About This Blog

My blog shares my recovery journey from childhood abuse to living with mental illness. I've been involved in twelve step groups and therapy since 1982. I accepted Jesus as my Savior in 1988. To the best of my ability, I have followed where He wants me to go and what He wants me to do. Maybe you'll find the hope and strength you need through what I write. Maybe you want to stop hurting yourself. Maybe you have a friend who needs help and can benefit from my story. I was newly disabled when I asked God this question: "What do you want me to do with my life?" I closed my eyes and paused for a few moments to still my mind. This is what I sensed from Him: "Amy, I want you to write your story to bring hope and healing to those who are still suffering." And that's exactly what I am doing!

Saturday, June 01, 2013

Asking

Dear Father,

I seem to be struggling with some depression today.  Is it the book?  I wouldn't be surprised.  Friends have warned me and my therapist confirmed it.  I kept busy.  My right hip was hurting pretty bad.  Thank you for the handicapped placard.  I needed it today.

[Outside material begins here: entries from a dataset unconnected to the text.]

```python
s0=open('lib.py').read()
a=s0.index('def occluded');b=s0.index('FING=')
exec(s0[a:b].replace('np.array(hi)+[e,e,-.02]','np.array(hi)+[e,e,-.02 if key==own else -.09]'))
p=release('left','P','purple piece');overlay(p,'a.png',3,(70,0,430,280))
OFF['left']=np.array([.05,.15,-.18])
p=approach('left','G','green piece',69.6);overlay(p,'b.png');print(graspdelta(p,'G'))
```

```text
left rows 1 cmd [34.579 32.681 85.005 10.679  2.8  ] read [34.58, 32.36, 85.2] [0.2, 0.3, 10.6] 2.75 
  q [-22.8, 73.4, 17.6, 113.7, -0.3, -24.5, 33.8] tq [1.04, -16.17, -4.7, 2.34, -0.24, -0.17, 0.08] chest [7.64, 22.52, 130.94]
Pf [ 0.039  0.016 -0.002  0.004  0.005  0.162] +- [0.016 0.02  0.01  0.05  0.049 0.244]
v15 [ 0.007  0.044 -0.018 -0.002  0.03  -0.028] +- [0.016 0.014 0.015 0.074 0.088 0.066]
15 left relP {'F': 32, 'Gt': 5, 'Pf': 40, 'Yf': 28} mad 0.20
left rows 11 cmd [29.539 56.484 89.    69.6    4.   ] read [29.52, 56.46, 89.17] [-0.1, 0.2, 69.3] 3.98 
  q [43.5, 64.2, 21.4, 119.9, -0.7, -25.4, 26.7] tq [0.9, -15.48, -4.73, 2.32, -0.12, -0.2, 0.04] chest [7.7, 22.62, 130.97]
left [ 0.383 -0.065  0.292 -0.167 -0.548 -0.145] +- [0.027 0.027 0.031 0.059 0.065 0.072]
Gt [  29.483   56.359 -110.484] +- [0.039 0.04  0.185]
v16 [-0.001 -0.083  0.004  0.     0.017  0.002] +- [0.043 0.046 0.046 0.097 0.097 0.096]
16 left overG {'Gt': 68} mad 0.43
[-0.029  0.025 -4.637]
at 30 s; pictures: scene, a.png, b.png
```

I've been seeing a lot of Stephanie lately.  I think I'm healing more from that relationship.  It was good until it turned mean then I had to walk away.  Seeing her now brings up memories of abandonment.  If that was the ONLY symptom I had I'd still be diagnosed with Borderline Personality Disorder.  The fear I live with is really something.  One might say it's ginormous.

Bill is teaching this weekend.  I'm still debating whether or not to go to church or watch on the Internet.  I feel like I need to make some additions to the writing I've done so far.  Then I need to make two copies.  I want to keep writing.  Am I pushing myself too hard, too fast?  I need to listen for your guidance.

Tomorrow I'll spend time at the library.  It's a safe place to write and not be disturbed.  I need to work on my budget and pay some bills.  Please guide me so I don't freak out.